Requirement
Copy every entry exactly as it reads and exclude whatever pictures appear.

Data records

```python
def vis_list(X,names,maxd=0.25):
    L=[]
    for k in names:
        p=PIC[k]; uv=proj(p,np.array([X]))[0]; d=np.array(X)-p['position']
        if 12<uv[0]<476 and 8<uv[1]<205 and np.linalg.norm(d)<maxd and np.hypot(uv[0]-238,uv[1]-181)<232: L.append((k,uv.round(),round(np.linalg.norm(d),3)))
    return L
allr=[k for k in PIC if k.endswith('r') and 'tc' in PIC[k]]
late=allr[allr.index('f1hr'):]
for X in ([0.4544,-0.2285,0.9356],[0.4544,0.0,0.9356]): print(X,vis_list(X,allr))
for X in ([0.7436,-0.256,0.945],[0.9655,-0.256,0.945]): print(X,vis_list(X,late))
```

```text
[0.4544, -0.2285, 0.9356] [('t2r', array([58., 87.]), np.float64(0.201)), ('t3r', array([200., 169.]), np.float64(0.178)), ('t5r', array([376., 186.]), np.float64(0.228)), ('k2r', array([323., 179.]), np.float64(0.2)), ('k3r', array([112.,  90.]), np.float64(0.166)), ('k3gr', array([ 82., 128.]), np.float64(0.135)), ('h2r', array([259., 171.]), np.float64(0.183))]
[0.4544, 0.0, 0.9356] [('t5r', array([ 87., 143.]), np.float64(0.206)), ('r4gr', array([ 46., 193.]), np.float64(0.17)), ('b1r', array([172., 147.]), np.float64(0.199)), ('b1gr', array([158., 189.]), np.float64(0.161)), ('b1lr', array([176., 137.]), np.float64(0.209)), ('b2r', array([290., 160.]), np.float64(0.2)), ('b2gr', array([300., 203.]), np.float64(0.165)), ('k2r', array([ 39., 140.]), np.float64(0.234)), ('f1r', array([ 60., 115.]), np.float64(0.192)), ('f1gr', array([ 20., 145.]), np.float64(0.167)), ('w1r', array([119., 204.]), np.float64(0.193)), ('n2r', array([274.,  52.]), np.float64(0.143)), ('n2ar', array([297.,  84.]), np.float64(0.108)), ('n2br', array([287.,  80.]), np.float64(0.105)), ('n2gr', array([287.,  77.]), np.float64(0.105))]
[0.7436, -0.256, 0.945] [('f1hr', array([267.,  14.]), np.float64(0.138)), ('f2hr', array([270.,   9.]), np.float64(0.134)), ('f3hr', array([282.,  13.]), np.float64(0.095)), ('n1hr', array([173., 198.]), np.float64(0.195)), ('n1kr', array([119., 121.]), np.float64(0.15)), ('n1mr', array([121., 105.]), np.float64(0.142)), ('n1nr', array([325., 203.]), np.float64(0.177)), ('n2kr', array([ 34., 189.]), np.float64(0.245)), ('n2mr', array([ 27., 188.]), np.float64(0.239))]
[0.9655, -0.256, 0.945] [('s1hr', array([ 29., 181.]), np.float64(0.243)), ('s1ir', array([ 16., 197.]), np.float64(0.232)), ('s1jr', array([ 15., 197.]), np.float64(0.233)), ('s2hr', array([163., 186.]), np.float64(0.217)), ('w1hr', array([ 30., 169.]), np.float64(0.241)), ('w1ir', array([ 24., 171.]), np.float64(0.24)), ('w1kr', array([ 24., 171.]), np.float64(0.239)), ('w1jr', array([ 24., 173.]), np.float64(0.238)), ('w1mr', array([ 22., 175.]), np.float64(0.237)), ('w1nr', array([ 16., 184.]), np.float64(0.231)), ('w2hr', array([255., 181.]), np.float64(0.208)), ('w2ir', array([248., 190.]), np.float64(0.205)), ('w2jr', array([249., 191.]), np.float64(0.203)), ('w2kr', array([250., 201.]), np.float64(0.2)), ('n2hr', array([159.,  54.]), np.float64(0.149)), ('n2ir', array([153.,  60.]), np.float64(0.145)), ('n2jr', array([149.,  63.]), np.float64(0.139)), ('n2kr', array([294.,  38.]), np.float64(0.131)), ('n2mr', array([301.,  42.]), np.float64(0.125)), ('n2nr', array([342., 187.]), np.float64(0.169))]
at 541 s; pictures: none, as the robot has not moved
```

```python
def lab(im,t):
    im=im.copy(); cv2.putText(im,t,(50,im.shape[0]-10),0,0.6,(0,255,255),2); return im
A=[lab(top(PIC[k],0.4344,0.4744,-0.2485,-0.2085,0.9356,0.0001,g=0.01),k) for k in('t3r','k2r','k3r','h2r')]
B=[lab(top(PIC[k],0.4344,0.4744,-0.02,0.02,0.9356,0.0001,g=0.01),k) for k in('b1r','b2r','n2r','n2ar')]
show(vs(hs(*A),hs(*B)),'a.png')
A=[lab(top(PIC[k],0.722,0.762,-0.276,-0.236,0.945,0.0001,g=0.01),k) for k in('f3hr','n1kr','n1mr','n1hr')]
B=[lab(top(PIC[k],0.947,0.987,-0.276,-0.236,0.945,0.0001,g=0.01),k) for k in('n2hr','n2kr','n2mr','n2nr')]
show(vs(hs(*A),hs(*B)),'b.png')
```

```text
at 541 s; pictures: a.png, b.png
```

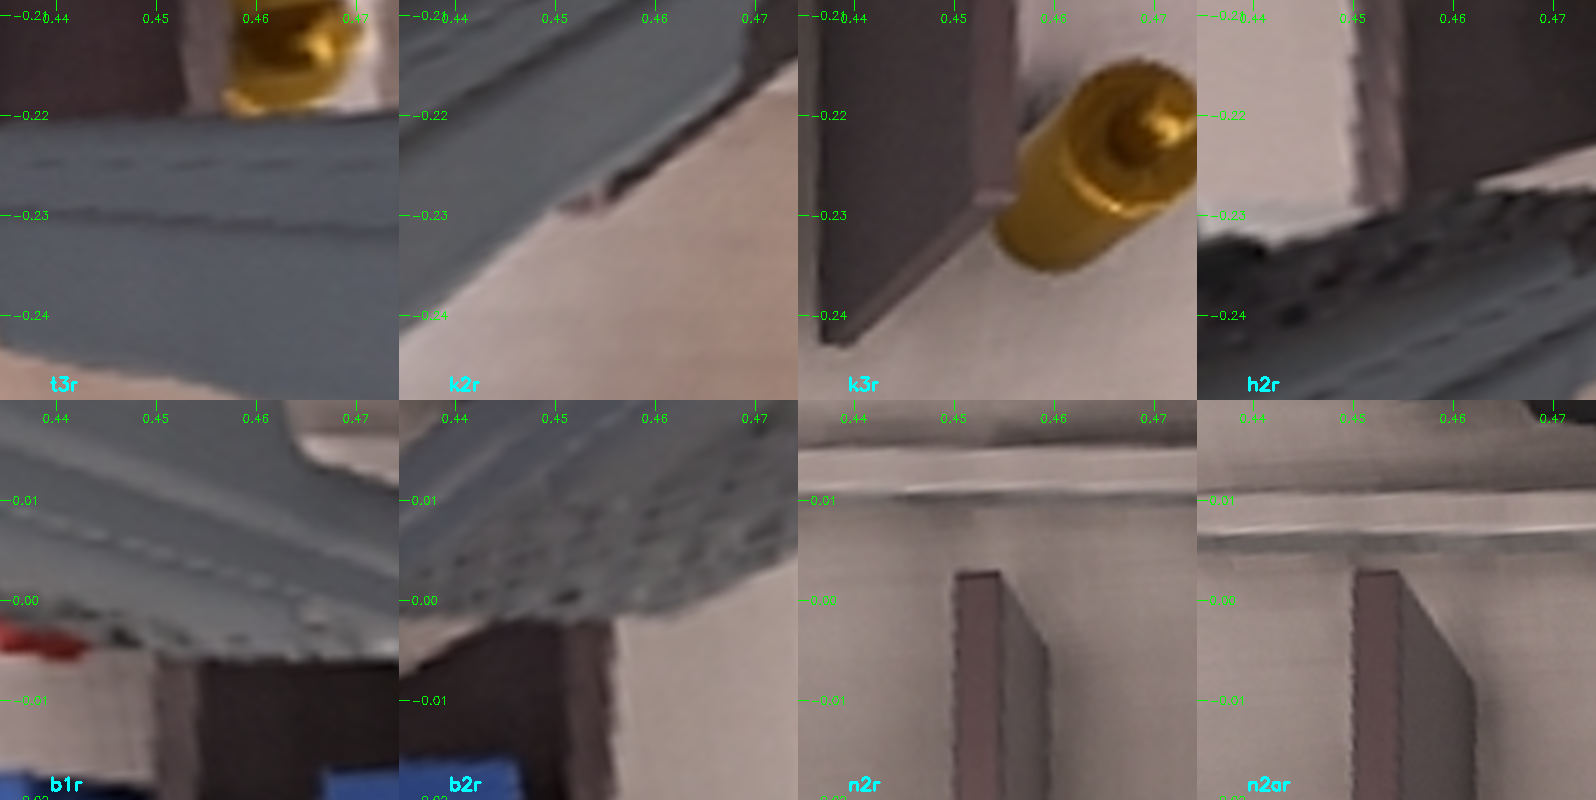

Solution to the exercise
```python
def vis_list(X,names,maxd=0.25):
    L=[]
    for k in names:
        p=PIC[k]; uv=proj(p,np.array([X]))[0]; d=np.array(X)-p['position']
        if 12<uv[0]<476 and 8<uv[1]<205 and np.linalg.norm(d)<maxd and np.hypot(uv[0]-238,uv[1]-181)<232: L.append((k,uv.round(),round(np.linalg.norm(d),3)))
    return L
allr=[k for k in PIC if k.endswith('r') and 'tc' in PIC[k]]
late=allr[allr.index('f1hr'):]
for X in ([0.4544,-0.2285,0.9356],[0.4544,0.0,0.9356]): print(X,vis_list(X,allr))
for X in ([0.7436,-0.256,0.945],[0.9655,-0.256,0.945]): print(X,vis_list(X,late))
```

```text
[0.4544, -0.2285, 0.9356] [('t2r', array([58., 87.]), np.float64(0.201)), ('t3r', array([200., 169.]), np.float64(0.178)), ('t5r', array([376., 186.]), np.float64(0.228)), ('k2r', array([323., 179.]), np.float64(0.2)), ('k3r', array([112.,  90.]), np.float64(0.166)), ('k3gr', array([ 82., 128.]), np.float64(0.135)), ('h2r', array([259., 171.]), np.float64(0.183))]
[0.4544, 0.0, 0.9356] [('t5r', array([ 87., 143.]), np.float64(0.206)), ('r4gr', array([ 46., 193.]), np.float64(0.17)), ('b1r', array([172., 147.]), np.float64(0.199)), ('b1gr', array([158., 189.]), np.float64(0.161)), ('b1lr', array([176., 137.]), np.float64(0.209)), ('b2r', array([290., 160.]), np.float64(0.2)), ('b2gr', array([300., 203.]), np.float64(0.165)), ('k2r', array([ 39., 140.]), np.float64(0.234)), ('f1r', array([ 60., 115.]), np.float64(0.192)), ('f1gr', array([ 20., 145.]), np.float64(0.167)), ('w1r', array([119., 204.]), np.float64(0.193)), ('n2r', array([274.,  52.]), np.float64(0.143)), ('n2ar', array([297.,  84.]), np.float64(0.108)), ('n2br', array([287.,  80.]), np.float64(0.105)), ('n2gr', array([287.,  77.]), np.float64(0.105))]
[0.7436, -0.256, 0.945] [('f1hr', array([267.,  14.]), np.float64(0.138)), ('f2hr', array([270.,   9.]), np.float64(0.134)), ('f3hr', array([282.,  13.]), np.float64(0.095)), ('n1hr', array([173., 198.]), np.float64(0.195)), ('n1kr', array([119., 121.]), np.float64(0.15)), ('n1mr', array([121., 105.]), np.float64(0.142)), ('n1nr', array([325., 203.]), np.float64(0.177)), ('n2kr', array([ 34., 189.]), np.float64(0.245)), ('n2mr', array([ 27., 188.]), np.float64(0.239))]
[0.9655, -0.256, 0.945] [('s1hr', array([ 29., 181.]), np.float64(0.243)), ('s1ir', array([ 16., 197.]), np.float64(0.232)), ('s1jr', array([ 15., 197.]), np.float64(0.233)), ('s2hr', array([163., 186.]), np.float64(0.217)), ('w1hr', array([ 30., 169.]), np.float64(0.241)), ('w1ir', array([ 24., 171.]), np.float64(0.24)), ('w1kr', array([ 24., 171.]), np.float64(0.239)), ('w1jr', array([ 24., 173.]), np.float64(0.238)), ('w1mr', array([ 22., 175.]), np.float64(0.237)), ('w1nr', array([ 16., 184.]), np.float64(0.231)), ('w2hr', array([255., 181.]), np.float64(0.208)), ('w2ir', array([248., 190.]), np.float64(0.205)), ('w2jr', array([249., 191.]), np.float64(0.203)), ('w2kr', array([250., 201.]), np.float64(0.2)), ('n2hr', array([159.,  54.]), np.float64(0.149)), ('n2ir', array([153.,  60.]), np.float64(0.145)), ('n2jr', array([149.,  63.]), np.float64(0.139)), ('n2kr', array([294.,  38.]), np.float64(0.131)), ('n2mr', array([301.,  42.]), np.float64(0.125)), ('n2nr', array([342., 187.]), np.float64(0.169))]
at 541 s; pictures: none, as the robot has not moved
```

```python
def lab(im,t):
    im=im.copy(); cv2.putText(im,t,(50,im.shape[0]-10),0,0.6,(0,255,255),2); return im
A=[lab(top(PIC[k],0.4344,0.4744,-0.2485,-0.2085,0.9356,0.0001,g=0.01),k) for k in('t3r','k2r','k3r','h2r')]
B=[lab(top(PIC[k],0.4344,0.4744,-0.02,0.02,0.9356,0.0001,g=0.01),k) for k in('b1r','b2r','n2r','n2ar')]
show(vs(hs(*A),hs(*B)),'a.png')
A=[lab(top(PIC[k],0.722,0.762,-0.276,-0.236,0.945,0.0001,g=0.01),k) for k in('f3hr','n1kr','n1mr','n1hr')]
B=[lab(top(PIC[k],0.947,0.987,-0.276,-0.236,0.945,0.0001,g=0.01),k) for k in('n2hr','n2kr','n2mr','n2nr')]
show(vs(hs(*A),hs(*B)),'b.png')
```

```text
at 541 s; pictures: a.png, b.png
```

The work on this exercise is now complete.